Pourquoi le nouveau dirigeant de la Syrie se présente désormais sous son nom de naissance, al-Chareh, à la place d'al-Joulani

Le leader syrien a passé des années sous un pseudonyme, Abou Mohammed al-Joulani, qu'il avait adopté lorsqu'il a pris les armes avec les jihadistes au début des années 2000.
Article rédigé par Clémentine Sabrié
Radio France
Publié
Temps de lecture : 4min
Ahmed al-Chareh (au centre) lors d'une rencontre avec le ministre des Affaires étrangères ukrainiens, le 30 décembre, à Damas, en Syrie. (BAKR ALKASEM / AFP)

C'est le nouvel homme fort de la Syrie post-Bachar al Assad : Ahmad al-Chareh ou, comme il se faisait encore appeler jusqu'à récemment, Abou Mohammed al-Joulani. Le nouveau dirigeant se présente depuis le 5 décembre sous son nom de naissance, qu'il avait abandonné en prenant les armes avec les jihadistes au début des années 2000. Un changement de nom symbolique pour un leader en quête de respectabilité et de légitimité sur la scène internationale.

Un changement de nom quand il s'engage aux côtés d'Al-Qaïda en Irak

Né en 1982, Ahmed al-Chareh a grandi à Mazzé, un quartier de Damas. Après avoir tenté des études de médecine et d'arabe littéraire, il s'engage aux côtés d'Al-Qaïda en Irak, en 2003, au début de la guerre d'Irak. C'est à ce moment-là qu'il change de nom, en adoptant une "kunya". Ce procédé traditionnel de la culture arabe consiste à se nommer comme "père de" (abou) ou "mère de" (oumm), en ajoutant le nom de son enfant. Il est aussi utilisé par les personnes souhaitant entrer dans la clandestinité, comme les jihadistes. La kunya sert alors de nom de guerre, souvent choisi en référence à un lieu ou à un personnage historique.

Un nom de guerre en référence au plateau du Golan

Ahmad al-Chareh choisit alors de s'appeler Abou Mohammed al-Joulani, ce qui signifie "du Golan". Un nom de guerre en référence à ce plateau syrien dont sa famille a été chassée, en 1967, quand Israël a conquis la région, expliquait-il dans une interview donnée à la chaîne américaine PBS, en 2021.

En changeant de nom, il acte donc son entrée dans la mouvance jihadiste.
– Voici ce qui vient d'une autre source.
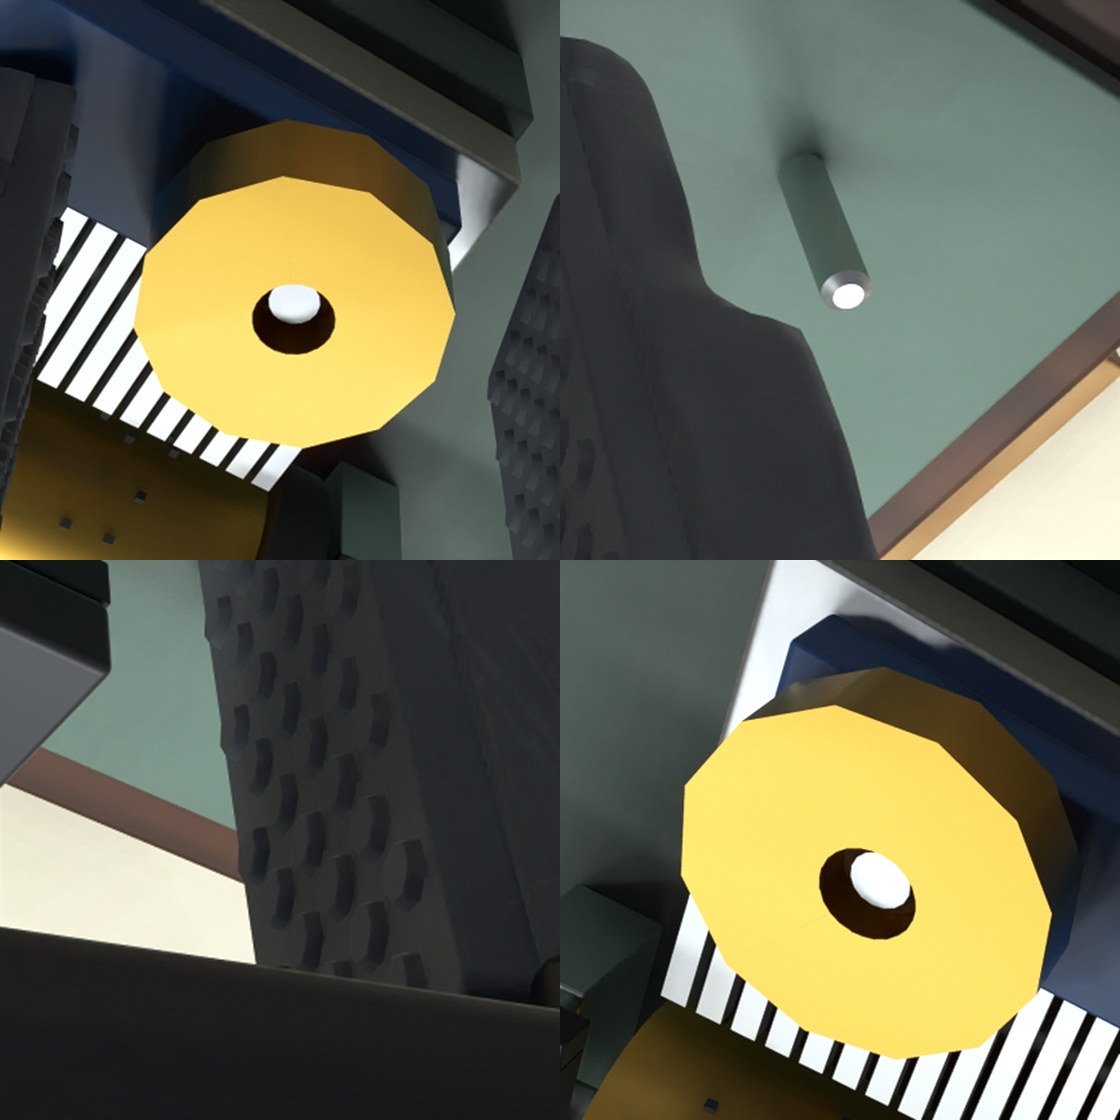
Il le gardera au fil de ses changements de groupes islamistes, passant d'Al-Qaïda à l'organisation État islamique, puis au Front al-Nosra et au Front Fatah al-Cham, avant de fonder le mouvement Hayat Tahir al-Sham (HTS), en 2017. Cette nouvelle organisation est à l'origine de l'offensive rebelle qui a conduit à la chute de Bachar al-Assad en douze jours.

Le 5 décembre, alors qu'un gouvernement de transition est nommé par HTS en Syrie, Abou Mohammed al-Joulani abandonne son identité clandestine jihadiste : il signe un message sur Telegram "commandant Ahmed al-Chareh".

Un abandon affiché de l'identité jihadiste

Réaliste selon ses partisans, opportuniste selon ses adversaires, Ahmed al-Chareh tente de lisser son image et de présenter un visage plus modéré. "De ce que nous pouvons voir, c'est une personne véritablement changée", estime Shiraz Maher, un expert de l'extrémisme islamiste à l'université King's College de Londres, auprès de The Guardian"Il a fait tout un cheminement et, à Idleb, il a développé une théologie pragmatique", poursuit-il. Le nouveau dirigeant syrien a, par exemple, déclaré vouloir œuvrer à la protection des minorités, appelant à "coexister ensemble".

L'abandon de son nom de jihadiste va de pair avec une transformation physique. Alors qu'il se présentait en habits militaires, turban blanc sur la tête et longue barbe, lors d'une de ses premières apparitions télévisées, en 2016, c'est en chemise kaki, tête découverte et barbe taillée, qu'Ahmad al-Chareh apparaît dans une interview à CNN, le 6 décembre, juste avant la prise de contrôle de Damas par les rebelles islamistes. Dans cette interview, il justifie ainsi son évolution : "Une personne dans la vingtaine aura une personnalité différente de celle d’une personne dans la trentaine ou la quarantaine, et certainement d’une personne dans la cinquantaine. C’est la nature humaine." Depuis la chute du régime de Bassar al-Assad, Ahmad al-Chareh a peu à peu troqué la chemise militaire kaki pour une tenue civile. Sur la chaîne saoudienne Al-Arabiya, le 29 décembre, le dirigeant porte un costume cravate avec une barbe plus courte.